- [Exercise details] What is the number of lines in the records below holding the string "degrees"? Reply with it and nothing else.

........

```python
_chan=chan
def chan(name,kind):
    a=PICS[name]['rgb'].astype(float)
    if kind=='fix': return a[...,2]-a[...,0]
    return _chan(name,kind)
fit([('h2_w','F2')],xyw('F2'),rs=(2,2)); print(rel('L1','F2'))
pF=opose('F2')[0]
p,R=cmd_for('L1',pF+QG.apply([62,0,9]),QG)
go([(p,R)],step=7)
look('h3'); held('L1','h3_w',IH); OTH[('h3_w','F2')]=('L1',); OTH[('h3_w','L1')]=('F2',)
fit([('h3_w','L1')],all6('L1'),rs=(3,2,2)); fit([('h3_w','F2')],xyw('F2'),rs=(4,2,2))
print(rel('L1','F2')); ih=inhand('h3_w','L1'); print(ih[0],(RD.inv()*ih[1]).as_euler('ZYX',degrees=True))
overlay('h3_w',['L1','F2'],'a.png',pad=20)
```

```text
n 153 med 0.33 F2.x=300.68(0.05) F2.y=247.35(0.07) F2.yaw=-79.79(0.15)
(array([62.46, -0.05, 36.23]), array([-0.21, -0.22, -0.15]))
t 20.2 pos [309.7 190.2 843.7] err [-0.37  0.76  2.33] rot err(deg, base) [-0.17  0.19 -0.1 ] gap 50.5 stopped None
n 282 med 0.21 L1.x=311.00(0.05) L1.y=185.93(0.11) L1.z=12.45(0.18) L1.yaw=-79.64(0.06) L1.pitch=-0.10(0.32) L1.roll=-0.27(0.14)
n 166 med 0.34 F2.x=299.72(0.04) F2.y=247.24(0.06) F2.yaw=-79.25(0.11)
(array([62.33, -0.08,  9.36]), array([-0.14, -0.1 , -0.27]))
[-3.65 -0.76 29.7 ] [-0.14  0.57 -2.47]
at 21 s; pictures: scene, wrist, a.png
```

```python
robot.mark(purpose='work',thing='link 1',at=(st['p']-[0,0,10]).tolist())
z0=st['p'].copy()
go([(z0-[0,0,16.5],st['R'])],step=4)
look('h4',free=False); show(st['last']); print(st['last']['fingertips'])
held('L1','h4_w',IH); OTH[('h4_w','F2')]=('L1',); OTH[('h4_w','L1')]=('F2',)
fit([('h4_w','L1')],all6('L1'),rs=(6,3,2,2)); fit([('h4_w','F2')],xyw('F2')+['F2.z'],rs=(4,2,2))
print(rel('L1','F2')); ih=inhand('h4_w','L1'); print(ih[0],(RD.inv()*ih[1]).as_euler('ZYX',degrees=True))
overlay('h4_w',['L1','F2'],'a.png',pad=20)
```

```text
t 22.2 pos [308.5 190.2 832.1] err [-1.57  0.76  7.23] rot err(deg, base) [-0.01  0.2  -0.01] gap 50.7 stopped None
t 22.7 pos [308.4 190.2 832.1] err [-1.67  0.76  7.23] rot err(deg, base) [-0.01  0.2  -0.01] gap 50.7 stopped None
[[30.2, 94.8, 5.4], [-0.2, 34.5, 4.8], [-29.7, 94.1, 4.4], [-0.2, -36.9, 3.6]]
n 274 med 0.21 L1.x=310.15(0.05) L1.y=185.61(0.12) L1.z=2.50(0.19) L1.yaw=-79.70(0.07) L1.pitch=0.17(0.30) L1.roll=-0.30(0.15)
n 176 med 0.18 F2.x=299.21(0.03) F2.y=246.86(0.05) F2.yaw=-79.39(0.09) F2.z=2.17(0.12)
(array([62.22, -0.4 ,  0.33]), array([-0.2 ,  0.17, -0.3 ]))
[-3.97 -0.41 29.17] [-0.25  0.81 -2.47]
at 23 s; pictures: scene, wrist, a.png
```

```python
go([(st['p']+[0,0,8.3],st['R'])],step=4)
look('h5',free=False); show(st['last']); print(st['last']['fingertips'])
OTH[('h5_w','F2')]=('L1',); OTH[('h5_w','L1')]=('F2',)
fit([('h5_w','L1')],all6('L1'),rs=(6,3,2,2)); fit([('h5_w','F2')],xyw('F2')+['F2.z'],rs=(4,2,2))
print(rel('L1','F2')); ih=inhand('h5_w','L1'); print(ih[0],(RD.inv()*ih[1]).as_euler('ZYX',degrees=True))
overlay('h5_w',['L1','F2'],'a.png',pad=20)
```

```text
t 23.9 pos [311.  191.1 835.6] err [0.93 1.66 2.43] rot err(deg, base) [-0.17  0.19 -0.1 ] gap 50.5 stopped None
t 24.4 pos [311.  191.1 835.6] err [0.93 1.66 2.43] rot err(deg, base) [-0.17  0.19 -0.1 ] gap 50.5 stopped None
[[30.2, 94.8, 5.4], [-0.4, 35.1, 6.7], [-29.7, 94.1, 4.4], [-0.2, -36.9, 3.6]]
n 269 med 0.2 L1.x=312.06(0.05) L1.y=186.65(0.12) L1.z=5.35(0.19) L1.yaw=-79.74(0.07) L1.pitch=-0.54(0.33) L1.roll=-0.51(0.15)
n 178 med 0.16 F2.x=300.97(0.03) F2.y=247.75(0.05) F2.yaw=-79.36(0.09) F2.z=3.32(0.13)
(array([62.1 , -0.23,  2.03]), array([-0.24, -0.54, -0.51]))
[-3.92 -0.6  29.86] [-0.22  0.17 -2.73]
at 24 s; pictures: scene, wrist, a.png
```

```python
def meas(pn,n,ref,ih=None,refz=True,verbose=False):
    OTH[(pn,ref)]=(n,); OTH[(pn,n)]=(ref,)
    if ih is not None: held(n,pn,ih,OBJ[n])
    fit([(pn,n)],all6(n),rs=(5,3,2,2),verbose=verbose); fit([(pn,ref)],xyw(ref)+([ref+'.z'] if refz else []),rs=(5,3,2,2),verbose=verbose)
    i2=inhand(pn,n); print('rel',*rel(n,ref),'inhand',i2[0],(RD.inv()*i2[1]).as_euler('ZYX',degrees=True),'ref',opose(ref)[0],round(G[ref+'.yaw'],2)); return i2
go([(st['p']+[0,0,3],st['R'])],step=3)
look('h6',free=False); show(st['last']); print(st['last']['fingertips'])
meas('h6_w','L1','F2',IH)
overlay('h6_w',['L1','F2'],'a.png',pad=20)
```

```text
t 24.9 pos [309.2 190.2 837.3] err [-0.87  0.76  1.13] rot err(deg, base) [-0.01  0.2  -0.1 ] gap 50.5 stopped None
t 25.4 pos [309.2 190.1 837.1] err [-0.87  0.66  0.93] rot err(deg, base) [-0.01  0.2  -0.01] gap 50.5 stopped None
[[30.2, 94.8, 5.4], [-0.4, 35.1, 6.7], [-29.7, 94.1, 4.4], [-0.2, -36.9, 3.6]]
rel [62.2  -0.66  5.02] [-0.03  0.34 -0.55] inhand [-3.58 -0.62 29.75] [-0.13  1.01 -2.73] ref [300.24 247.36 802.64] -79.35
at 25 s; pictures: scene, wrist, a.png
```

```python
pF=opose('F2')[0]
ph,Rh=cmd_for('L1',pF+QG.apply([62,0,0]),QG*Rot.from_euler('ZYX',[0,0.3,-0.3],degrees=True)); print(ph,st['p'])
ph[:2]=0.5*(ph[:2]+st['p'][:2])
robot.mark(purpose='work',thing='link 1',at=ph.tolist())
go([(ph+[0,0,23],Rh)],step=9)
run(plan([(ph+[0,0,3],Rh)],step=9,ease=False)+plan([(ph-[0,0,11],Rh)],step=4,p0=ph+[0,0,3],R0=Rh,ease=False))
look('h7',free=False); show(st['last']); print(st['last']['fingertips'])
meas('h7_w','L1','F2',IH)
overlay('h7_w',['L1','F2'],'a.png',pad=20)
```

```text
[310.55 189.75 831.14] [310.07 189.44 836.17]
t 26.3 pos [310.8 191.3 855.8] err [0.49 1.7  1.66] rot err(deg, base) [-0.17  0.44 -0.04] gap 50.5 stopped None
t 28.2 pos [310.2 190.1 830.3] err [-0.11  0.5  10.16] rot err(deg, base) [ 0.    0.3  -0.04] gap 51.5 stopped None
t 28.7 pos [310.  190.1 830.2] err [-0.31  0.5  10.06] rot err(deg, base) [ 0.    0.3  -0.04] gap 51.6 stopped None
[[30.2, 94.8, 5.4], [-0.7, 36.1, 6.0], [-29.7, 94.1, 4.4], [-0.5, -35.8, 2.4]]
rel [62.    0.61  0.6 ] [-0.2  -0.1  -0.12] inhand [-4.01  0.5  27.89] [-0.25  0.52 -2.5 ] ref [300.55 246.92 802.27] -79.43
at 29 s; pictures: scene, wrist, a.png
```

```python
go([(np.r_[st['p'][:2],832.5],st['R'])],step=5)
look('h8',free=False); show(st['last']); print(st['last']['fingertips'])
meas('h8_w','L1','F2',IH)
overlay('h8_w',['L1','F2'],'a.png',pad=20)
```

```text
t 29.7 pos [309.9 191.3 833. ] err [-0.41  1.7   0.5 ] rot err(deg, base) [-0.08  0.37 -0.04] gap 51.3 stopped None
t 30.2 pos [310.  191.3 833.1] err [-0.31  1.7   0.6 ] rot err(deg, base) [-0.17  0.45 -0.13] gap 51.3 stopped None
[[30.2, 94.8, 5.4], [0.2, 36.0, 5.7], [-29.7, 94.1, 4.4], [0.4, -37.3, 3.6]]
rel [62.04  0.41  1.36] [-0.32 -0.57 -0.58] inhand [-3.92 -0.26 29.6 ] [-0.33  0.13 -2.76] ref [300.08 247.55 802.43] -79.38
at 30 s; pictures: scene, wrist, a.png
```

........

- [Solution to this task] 5